Simple center of mass question - Thanks

[nukeman]

Homework Statement

Hey all. Below is the question and picture related to it.

"Three uniform metre sticks each of mass M are attached together as follows: Stick 1 lies along the y-axis from y = 0 to y = 1.0m. Stick 2 lies along the x-axis from x = 0 to x = 1.0m. Stick 3 makes an angle of 60 degrees with the y axis. Find the x and Y coordinates of the centre of mass of the system of three metre sticks, and marks its approximate location on the diagram of the three sticks."


----Sorry, its kinda upside down :)

Homework Equations

The Attempt at a Solution

I am really confused with this one.

Maybe let's start with the X

The formula I know is: Xcm = m1x1 + m2x2 + m3x3 / m1+m2+m3

But how do I input into this formula... ??

 

[ehild]

Replace every metre stick with a point mass of M at its own centre of mass.

ehild

 

[nukeman]

How do I find each metre sticks own center of mass??

 

[gordonj005]

assuming each stick is of uniform density, it will be in the physical center of the stick.

$x_{c} = \frac{\sum_{i = 1}^{N} m_{i} x_{i}}{\sum_{i = 1}^{N} m_{i}}$

$y_{c} = \frac{\sum_{i = 1}^{N} m_{i} y_{i}}{\sum_{i = 1}^{N} m_{i}}$

these describe the center of mass, but assuming it is uniform, the masses are taken out and you are left with just the physical center:

$x_{c} = \frac{\sum_{i=1}^{N} x_{i}}{N}$

$y_{c} = \frac{\sum_{i=1}^{N} y_{i}}{N}$

now plug that into the same equation for all three sticks:

$x_{cm} = \frac{x_{cm1} + x_{cm2} + x_{sm3}}{3}$

$y_{cm} = \frac{y_{cm1} + y_{cm2} + y_{sm3}}{3}$

 

[nukeman]

assuming each stick is of uniform density, it will be in the physical center of the stick.

$x_{c} = \frac{\sum_{i = 1}^{N} m_{i} x_{i}}{\sum_{i = 1}^{N} m_{i}}$

$y_{c} = \frac{\sum_{i = 1}^{N} m_{i} y_{i}}{\sum_{i = 1}^{N} m_{i}}$

these describe the center of mass, but assuming it is uniform, the masses are taken out and you are left with just the physical center:

$x_{c} = \frac{\sum_{i=1}^{N} x_{i}}{N}$

$y_{c} = \frac{\sum_{i=1}^{N} y_{i}}{N}$

now plug that into the same equation for all three sticks:

$x_{cm} = \frac{x_{cm1} + x_{cm2} + x_{sm3}}{3}$

$y_{cm} = \frac{y_{cm1} + y_{cm2} + y_{sm3}}{3}$

What about the stick at the 60 degree angle?

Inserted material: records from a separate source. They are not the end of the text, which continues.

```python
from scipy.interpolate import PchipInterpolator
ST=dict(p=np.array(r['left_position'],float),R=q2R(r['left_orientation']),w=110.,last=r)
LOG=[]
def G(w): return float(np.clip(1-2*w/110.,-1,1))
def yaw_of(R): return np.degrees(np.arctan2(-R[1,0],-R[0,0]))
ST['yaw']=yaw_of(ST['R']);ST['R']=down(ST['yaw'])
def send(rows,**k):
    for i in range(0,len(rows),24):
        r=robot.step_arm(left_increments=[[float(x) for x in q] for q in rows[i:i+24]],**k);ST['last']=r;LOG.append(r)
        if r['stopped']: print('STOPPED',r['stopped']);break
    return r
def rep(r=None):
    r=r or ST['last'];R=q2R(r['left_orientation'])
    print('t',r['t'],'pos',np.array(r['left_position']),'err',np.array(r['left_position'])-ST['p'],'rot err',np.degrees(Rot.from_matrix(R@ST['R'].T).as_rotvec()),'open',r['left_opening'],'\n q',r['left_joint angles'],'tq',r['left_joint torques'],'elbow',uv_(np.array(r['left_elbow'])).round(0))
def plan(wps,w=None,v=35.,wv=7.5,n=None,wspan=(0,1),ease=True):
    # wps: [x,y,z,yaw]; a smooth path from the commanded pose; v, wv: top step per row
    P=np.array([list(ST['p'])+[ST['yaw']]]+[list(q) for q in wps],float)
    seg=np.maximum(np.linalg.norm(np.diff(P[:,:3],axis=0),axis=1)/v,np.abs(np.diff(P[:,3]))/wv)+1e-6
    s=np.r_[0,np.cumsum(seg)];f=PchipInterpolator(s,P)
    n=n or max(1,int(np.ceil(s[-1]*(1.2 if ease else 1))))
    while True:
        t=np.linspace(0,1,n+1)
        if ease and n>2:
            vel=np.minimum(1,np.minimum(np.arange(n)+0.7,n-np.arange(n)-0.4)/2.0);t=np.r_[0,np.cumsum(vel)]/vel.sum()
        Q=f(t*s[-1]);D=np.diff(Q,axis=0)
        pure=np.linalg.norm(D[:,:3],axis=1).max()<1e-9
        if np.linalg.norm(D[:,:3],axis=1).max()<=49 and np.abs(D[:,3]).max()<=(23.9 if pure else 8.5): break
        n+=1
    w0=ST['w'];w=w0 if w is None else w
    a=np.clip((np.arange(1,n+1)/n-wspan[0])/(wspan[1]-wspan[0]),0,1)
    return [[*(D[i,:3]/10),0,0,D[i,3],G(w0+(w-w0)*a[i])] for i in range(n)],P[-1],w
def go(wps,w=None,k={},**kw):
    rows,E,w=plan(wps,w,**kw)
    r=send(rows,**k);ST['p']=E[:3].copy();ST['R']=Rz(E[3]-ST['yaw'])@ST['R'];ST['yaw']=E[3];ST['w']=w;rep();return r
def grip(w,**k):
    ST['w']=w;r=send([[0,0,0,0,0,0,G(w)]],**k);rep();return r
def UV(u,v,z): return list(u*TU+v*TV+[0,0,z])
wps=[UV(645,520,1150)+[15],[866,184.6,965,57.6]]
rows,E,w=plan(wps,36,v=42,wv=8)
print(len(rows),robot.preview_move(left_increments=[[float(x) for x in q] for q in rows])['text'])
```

Im actually having trouble with plugging the right info into the formula, let's say for X - what would let's say "Xcm1" be?

 

[gordonj005]

You can resolve the center of mass of the angled stick into its components using trig ratios.

$x = \frac{1}{2} \cos (\frac{\pi}{6})$

$y = \frac{1}{2} \sin (\frac{\pi}{6})$

and then proceed from there.

by $x_{cm1}$ i mean the x component of the center of mass for stick one.

 

[nukeman]

is Xcm1 = .5 m?

 

[gordonj005]

is Xcm1 = .5 m?

well that depends on what you choose to be your first stick. if you're talking about the bottom one then you'd be correct

 

[nukeman]

Ahhg, I am not getting this. :(

Thanks for trying tho

 

[gordonj005]

keep at it, just try to understand what the formulas are saying.

keep trying, but you can check it against this:

Spoiler

$x_{cm} = \frac{0 + \frac{1}{2}\cos(\frac{\pi}{6}) + 0.5}{3}$

$y_{cm} = \frac{0.5 + \frac{1}{2}\sin(\frac{\pi}{6}) + 0}{3}$

 

[nukeman]

Gordon or anyone, here is what I got. Can you tell me if the answer I got to this question is correct, including image (posted below)

(.333 i + .168 j) m

Image of where centre of mass roughly would be?

 

[nukeman]

Can anyone confirm this for me please ? :)

 

[gordonj005]

Two words my friend, radian mode.

 

[nukeman]

dammit :)

How about now:

0.31i, 0.25j

Is that correct?

 

[gordonj005]

yup, now i'd suggest going over the problem again or making up your own problem simmilar to this one to practice.